Ma c’è un ultimo episodio che secondo me rappresenta alla perfezione chi è Carlo Ancelotti. È la stagione 2000-2001, quella dello scudetto della Roma di Capello conquistato in volata sulla Juventus di Ancelotti. Con il campionato ancora in bilico, la Juve decide di rinnovare il contratto di Ancelotti, nonostante lo scudetto perso l’anno prima nel diluvio di Perugia. Ma il DS bianconero Luciano Moggi escogita una formula senza precedenti nei contratti con gli allenatori: abbassa la base dell’ingaggio e applica dei premi a vincere piuttosto sostanziosi. Ancelotti lo scambia per un segnale di fiducia e firma senza pensarci su. Ma a fine stagione la Juve lo scaricherà per affidare nuovamente la squadra a Marcello Lippi, proprio il predecessore di Ancelotti.

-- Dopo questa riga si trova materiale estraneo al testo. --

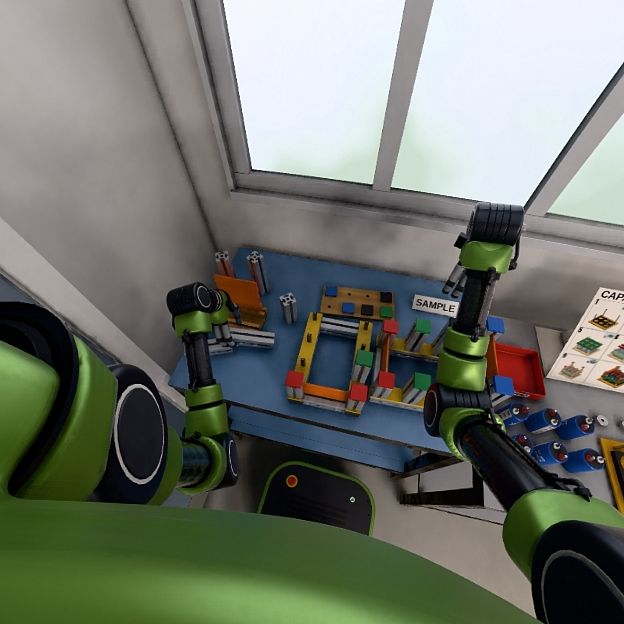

Ai primi d’aprile del 2001 mi chiama Totò Lopez, ex centrocampista di Bari, Lazio e Palermo, con il quale c’è un rapporto di amicizia. “Daniele – mi dice – ho bisogno di una cortesia, se ti è possibile. Mia nipote sta per laurearsi in Economia e Commercio con una tesi sui contratti a obiettivo, riferito a manager d’azienda. Le piacerebbe conoscere i dettagli del rinnovo appena firmato da Ancelotti con la Juve, perché le permetterebbe di arricchire il suo lavoro. Io ho una conoscenza superficiale con Carlo, non saprei come arrivarci, magari tu lo conosci meglio di me. Puoi darmi una mano?”. “Ci provo – rispondo – e ti faccio sapere”.

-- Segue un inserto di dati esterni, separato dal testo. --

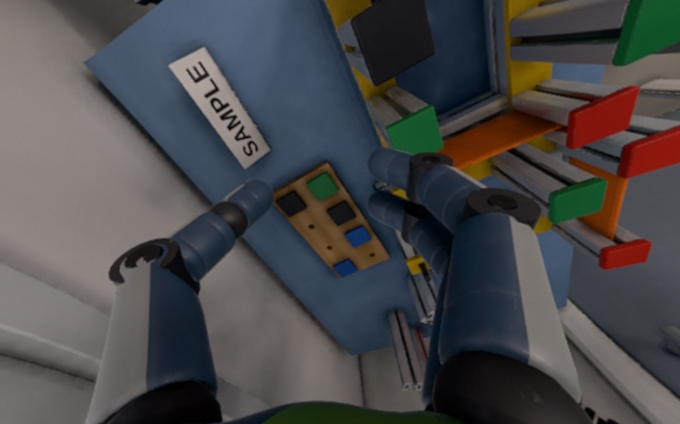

Io non avevo all’epoca il telefono di Ancelotti e quindi mi arrovello per farmi venire un’idea. Decido di scrivere una lettera a Carlo in cui spiego tutta la storia, del resto lui sa chi è Totò Lopez, e gli lascio il mio numero di cellulare. Poi la invio per posta interna Mediaset a Gianni Balzarini, il collega che segue la Juventus da anni, pregandolo di consegnarla ad Ancelotti alla prima occasione.
Il 3 maggio, tre giorni prima di Juventus-Roma, la partita che avrebbe di fatto deciso lo scudetto, mentre sto parcheggiando al circolo per andare a giocare una partita di tennis, squilla il cellulare.
È un numero sconosciuto, rispondo: “Ciao Daniele, sono Carlo”.
“Carlo chi?”.
“Carlo Ancelotti, che fai, rinneghi gli amici?”
“Scusami, non ho il tuo numero e non mi aspettavo che tu mi telefonassi. Come, va? Domenica avete un grande possibilità, state meglio della Roma”.
“Sì, sembra così. Ma loro sono davanti e noi siamo condannati a vincere, altrimenti addio sogni di gloria (La Juventus si portò sul 2 a 0, ma la Roma riuscì a rimontare e a chiudere sul 2 a 2. Fu l’ultimo grande ostacolo sulla via dello scudetto).Volevo dirti che ho letto la tua lettera, puoi dire alla nipote di Totò Lopez di chiamarmi quando vuole, dalle il mio numero”.
Ecco cosa significa non perdere mai il senso delle proporzioni e rimanere umili. È una dote che solo i grandi possiedono. Anche se ti chiami Ancelotti e hai vinto dovunque: al Milan, al Chelsea, al Paris Saint Germain, al Real Madrid, al Bayern Monaco.